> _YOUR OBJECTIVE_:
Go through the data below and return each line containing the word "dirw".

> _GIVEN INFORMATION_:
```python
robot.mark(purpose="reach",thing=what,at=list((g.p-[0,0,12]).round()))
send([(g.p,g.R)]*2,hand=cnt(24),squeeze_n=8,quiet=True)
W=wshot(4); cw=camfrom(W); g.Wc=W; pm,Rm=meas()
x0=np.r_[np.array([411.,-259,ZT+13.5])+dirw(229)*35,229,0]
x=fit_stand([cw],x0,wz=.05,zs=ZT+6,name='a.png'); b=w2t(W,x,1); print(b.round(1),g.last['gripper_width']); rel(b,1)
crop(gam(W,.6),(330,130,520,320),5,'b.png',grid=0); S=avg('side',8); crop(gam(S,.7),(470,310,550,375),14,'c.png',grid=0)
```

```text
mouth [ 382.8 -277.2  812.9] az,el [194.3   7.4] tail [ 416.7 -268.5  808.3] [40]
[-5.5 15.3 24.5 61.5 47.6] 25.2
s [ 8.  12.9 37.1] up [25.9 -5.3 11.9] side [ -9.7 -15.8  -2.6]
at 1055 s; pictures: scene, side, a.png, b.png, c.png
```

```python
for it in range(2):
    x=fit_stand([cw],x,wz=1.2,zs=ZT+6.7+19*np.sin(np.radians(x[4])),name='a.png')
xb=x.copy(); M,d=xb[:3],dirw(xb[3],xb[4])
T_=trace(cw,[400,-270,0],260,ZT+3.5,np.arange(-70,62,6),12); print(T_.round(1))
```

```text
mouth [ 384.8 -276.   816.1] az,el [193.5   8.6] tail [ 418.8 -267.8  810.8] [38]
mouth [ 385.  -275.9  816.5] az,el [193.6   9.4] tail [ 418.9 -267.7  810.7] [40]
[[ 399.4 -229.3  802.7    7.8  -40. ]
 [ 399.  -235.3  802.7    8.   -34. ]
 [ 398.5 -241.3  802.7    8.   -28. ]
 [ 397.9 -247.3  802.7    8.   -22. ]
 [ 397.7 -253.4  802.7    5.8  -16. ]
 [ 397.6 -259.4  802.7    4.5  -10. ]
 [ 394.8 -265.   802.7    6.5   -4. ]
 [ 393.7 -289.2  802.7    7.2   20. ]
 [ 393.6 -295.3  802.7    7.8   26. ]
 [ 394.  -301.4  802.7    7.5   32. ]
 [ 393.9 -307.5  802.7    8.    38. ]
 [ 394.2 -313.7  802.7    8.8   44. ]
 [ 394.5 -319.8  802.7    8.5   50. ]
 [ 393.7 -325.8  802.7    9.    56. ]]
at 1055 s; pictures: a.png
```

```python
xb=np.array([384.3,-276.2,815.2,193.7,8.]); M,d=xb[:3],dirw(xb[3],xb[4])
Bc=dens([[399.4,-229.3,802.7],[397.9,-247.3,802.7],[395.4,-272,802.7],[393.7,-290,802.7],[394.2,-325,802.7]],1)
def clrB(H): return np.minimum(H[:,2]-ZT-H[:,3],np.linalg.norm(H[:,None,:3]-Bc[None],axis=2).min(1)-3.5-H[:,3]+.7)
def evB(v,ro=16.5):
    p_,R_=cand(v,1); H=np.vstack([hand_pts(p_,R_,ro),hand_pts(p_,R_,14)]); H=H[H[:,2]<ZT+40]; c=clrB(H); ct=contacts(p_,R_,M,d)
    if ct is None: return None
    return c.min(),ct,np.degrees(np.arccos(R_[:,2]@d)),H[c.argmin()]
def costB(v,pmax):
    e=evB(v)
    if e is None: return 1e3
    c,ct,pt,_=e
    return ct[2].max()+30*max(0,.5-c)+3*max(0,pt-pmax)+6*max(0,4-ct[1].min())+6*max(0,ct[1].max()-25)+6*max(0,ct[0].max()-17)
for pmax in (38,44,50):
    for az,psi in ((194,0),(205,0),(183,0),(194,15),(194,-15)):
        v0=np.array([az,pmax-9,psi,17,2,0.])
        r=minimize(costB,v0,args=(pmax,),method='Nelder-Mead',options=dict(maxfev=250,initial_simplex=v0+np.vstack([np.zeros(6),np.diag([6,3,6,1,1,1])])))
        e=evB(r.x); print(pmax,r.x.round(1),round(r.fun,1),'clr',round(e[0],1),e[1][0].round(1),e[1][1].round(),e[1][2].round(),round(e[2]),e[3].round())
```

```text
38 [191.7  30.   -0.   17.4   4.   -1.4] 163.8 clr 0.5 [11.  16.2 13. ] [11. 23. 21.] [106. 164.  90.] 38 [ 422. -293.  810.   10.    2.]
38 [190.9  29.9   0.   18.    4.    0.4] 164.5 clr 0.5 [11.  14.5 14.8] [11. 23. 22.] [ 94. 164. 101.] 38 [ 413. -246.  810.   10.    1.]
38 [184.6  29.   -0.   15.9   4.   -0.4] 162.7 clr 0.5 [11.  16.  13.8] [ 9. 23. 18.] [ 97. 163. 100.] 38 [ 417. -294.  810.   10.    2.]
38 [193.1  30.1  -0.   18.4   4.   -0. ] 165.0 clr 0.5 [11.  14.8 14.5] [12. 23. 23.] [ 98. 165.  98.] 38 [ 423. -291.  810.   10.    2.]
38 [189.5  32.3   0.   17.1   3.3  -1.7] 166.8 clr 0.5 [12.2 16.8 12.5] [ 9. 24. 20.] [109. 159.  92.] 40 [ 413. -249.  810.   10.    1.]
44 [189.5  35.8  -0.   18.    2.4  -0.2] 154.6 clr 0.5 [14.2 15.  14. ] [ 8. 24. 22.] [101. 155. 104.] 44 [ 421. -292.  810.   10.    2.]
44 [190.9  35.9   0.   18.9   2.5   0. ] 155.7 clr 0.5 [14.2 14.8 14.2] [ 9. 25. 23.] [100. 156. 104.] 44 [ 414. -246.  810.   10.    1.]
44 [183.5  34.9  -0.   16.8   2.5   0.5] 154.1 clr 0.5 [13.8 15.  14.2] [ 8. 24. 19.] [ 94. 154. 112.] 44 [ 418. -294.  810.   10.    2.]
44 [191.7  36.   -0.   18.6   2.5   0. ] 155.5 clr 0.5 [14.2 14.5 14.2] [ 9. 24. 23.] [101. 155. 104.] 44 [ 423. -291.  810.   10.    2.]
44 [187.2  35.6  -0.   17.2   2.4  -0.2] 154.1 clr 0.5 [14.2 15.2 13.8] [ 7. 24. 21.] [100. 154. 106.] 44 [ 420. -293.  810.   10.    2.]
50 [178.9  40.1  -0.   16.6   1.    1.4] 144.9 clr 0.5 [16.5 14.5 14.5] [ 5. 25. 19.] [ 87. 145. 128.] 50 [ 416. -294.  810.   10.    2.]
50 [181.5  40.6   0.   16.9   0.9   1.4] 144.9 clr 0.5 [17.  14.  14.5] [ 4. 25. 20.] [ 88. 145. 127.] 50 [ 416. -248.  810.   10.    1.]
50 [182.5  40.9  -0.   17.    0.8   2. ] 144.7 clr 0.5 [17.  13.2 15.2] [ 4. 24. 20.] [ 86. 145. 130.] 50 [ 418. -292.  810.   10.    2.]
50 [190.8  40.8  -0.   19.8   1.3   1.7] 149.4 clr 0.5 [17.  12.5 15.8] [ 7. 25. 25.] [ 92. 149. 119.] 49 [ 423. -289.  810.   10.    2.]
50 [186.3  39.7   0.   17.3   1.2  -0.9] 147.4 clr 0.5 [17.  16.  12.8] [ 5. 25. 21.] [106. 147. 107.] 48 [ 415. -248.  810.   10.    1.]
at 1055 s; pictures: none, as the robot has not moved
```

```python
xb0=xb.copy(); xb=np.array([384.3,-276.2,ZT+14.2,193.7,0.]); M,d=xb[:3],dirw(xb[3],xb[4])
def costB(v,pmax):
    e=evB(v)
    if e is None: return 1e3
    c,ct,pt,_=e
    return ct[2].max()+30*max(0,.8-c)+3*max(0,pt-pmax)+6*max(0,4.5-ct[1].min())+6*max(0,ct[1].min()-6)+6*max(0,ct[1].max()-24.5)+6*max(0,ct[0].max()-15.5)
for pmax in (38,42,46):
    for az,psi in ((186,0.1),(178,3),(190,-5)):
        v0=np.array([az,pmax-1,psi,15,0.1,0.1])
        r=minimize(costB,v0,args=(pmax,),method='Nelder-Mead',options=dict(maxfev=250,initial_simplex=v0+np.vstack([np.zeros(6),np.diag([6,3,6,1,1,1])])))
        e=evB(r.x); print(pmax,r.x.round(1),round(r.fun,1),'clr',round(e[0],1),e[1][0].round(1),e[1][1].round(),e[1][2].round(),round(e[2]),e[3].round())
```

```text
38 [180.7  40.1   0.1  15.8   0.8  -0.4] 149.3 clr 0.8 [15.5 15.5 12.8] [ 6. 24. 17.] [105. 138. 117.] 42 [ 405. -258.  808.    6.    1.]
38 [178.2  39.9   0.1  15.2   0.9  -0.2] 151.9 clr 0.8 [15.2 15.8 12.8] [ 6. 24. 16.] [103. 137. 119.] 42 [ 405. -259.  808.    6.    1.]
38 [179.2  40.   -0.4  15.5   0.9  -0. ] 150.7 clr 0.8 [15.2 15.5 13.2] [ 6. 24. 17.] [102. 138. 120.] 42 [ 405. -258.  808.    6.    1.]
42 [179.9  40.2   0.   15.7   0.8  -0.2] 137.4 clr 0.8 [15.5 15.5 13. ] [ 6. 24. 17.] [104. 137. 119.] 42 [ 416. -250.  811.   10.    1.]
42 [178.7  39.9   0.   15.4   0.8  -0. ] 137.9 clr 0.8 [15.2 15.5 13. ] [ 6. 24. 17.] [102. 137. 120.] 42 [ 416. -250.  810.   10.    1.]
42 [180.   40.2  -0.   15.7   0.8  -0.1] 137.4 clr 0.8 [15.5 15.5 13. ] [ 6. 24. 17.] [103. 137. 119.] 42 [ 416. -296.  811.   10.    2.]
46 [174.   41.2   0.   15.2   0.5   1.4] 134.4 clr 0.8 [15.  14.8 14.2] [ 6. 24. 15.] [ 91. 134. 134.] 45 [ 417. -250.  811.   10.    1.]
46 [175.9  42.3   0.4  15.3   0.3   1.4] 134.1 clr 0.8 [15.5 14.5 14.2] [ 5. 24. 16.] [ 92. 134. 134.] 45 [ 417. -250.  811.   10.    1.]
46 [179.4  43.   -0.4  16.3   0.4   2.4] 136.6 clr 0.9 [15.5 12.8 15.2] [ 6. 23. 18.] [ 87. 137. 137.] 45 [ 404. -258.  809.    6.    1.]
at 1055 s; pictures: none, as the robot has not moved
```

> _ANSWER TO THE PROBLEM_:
x0=np.r_[np.array([411.,-259,ZT+13.5])+dirw(229)*35,229,0]
xb=x.copy(); M,d=xb[:3],dirw(xb[3],xb[4])
xb=np.array([384.3,-276.2,815.2,193.7,8.]); M,d=xb[:3],dirw(xb[3],xb[4])
xb0=xb.copy(); xb=np.array([384.3,-276.2,ZT+14.2,193.7,0.]); M,d=xb[:3],dirw(xb[3],xb[4])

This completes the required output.